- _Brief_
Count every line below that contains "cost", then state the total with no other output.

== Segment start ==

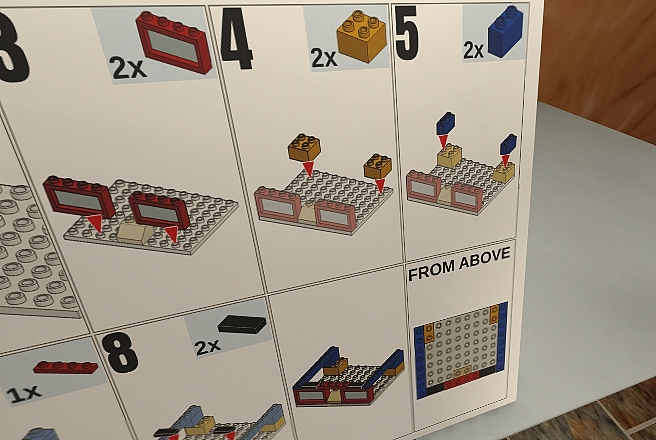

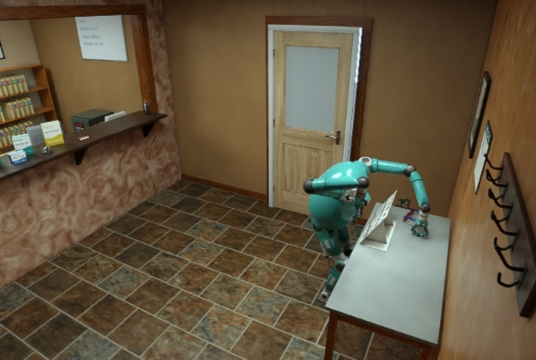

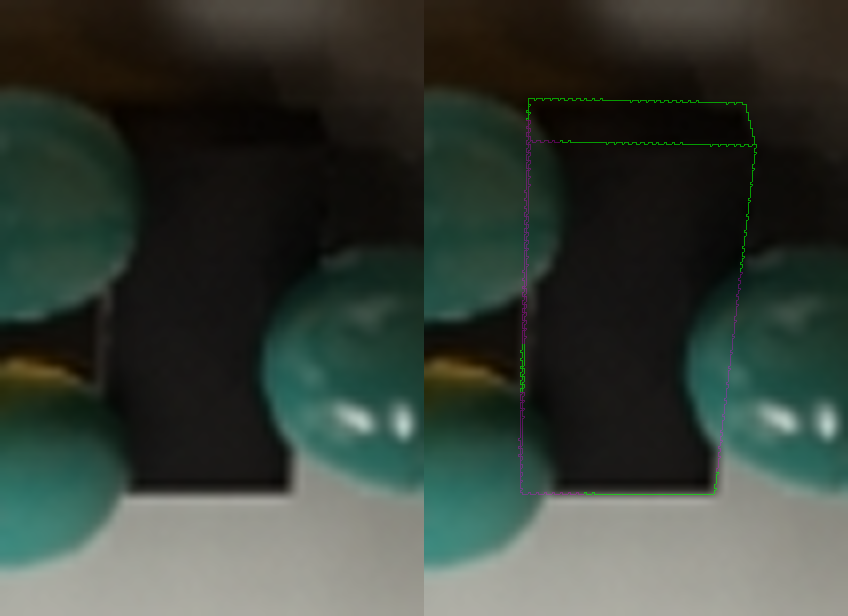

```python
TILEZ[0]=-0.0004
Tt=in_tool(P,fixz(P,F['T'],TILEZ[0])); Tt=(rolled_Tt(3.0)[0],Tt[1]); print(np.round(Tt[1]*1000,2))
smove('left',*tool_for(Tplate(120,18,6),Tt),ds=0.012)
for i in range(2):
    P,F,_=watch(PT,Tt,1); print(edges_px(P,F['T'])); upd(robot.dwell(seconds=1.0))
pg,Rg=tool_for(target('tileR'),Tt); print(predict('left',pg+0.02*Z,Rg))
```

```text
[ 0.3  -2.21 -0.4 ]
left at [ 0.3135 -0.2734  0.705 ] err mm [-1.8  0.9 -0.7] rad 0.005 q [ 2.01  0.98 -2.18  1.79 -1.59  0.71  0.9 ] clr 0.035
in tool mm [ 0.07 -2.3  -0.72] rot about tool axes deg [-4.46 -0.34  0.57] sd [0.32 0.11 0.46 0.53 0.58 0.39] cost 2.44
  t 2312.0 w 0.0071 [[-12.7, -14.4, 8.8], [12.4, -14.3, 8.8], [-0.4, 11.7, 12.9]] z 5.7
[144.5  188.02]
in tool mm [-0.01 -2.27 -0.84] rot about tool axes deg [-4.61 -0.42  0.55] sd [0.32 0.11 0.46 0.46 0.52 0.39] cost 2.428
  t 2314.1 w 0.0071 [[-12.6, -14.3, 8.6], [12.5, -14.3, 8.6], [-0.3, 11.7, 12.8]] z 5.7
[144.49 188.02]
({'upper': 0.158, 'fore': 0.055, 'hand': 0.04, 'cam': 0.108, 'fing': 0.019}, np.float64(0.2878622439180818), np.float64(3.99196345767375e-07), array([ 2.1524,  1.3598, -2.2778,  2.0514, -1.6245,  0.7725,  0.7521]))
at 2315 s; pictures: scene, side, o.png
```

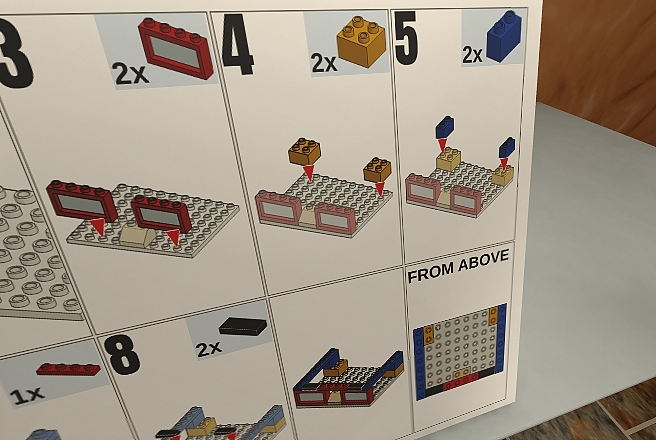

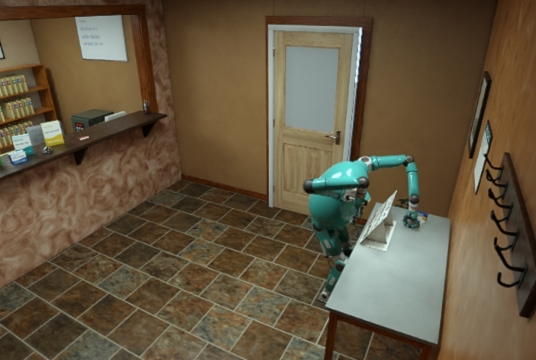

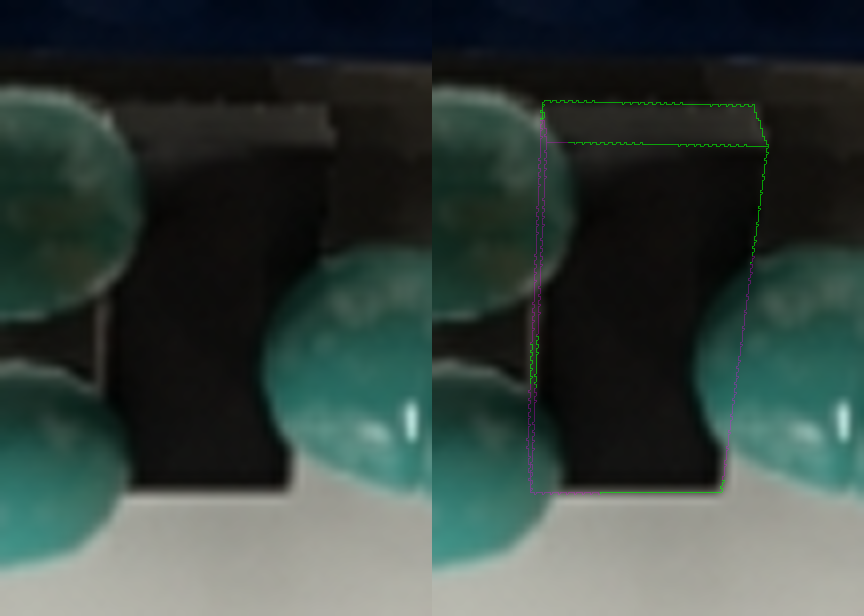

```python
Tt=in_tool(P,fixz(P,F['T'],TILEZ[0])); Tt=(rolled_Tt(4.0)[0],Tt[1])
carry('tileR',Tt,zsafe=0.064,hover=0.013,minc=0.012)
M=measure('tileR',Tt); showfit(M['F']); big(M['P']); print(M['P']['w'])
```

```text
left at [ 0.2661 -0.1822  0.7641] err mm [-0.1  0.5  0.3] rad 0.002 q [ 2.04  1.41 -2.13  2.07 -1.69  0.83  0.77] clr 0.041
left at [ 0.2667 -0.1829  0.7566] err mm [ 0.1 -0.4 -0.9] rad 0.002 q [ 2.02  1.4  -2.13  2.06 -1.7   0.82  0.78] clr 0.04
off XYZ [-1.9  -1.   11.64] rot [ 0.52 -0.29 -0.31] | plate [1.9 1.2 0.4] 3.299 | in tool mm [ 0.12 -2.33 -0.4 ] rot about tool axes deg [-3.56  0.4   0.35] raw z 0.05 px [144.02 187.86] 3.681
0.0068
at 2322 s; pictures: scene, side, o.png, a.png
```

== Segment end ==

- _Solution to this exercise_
2